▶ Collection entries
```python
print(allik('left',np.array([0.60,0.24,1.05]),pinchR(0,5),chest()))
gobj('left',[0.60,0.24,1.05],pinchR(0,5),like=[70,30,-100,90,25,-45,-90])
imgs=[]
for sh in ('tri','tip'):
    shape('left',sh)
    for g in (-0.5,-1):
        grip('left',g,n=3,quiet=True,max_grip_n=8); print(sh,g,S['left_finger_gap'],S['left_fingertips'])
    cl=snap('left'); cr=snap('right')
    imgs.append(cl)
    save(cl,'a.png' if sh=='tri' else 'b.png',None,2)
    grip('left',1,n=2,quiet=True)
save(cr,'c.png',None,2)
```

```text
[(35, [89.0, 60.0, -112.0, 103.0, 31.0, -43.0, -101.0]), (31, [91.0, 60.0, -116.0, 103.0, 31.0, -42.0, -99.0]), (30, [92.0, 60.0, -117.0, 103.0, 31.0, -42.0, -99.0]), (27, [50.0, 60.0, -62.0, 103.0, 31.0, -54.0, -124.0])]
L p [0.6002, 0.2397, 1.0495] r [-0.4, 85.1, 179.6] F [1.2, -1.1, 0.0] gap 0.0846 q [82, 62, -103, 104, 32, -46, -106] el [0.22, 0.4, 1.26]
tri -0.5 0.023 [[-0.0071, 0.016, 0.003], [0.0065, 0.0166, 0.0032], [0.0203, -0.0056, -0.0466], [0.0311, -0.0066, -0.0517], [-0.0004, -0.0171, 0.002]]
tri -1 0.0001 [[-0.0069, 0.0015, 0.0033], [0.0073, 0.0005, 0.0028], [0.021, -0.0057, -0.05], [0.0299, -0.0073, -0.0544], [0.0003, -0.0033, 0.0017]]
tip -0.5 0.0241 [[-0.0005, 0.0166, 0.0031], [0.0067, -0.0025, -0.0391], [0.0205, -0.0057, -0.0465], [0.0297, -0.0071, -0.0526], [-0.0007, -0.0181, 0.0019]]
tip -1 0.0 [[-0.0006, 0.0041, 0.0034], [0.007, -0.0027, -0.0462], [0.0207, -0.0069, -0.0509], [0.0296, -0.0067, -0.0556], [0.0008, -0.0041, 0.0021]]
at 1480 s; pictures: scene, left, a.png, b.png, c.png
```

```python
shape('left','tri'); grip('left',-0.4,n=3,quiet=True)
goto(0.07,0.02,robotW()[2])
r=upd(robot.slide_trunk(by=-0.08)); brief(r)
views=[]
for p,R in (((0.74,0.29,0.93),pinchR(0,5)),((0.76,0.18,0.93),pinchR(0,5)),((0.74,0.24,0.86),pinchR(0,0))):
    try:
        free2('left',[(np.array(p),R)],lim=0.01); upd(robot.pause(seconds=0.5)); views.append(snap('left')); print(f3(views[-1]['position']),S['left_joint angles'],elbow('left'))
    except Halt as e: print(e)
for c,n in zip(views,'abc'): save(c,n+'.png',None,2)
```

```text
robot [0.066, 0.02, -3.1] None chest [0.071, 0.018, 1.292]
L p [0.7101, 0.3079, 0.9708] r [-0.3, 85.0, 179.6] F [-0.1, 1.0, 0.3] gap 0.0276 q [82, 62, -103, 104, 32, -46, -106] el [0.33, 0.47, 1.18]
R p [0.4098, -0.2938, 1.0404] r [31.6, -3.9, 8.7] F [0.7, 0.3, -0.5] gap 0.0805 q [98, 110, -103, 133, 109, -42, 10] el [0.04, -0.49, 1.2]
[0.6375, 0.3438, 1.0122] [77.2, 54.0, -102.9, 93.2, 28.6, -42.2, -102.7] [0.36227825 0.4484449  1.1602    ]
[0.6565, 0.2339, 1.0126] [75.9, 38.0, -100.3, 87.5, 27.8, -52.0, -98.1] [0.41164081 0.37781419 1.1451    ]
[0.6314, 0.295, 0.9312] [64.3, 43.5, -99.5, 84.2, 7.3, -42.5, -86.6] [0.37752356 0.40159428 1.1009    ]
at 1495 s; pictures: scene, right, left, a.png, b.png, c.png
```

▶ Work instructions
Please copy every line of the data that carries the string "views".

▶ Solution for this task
views=[]
        free2('left',[(np.array(p),R)],lim=0.01); upd(robot.pause(seconds=0.5)); views.append(snap('left')); print(f3(views[-1]['position']),S['left_joint angles'],elbow('left'))
for c,n in zip(views,'abc'): save(c,n+'.png',None,2)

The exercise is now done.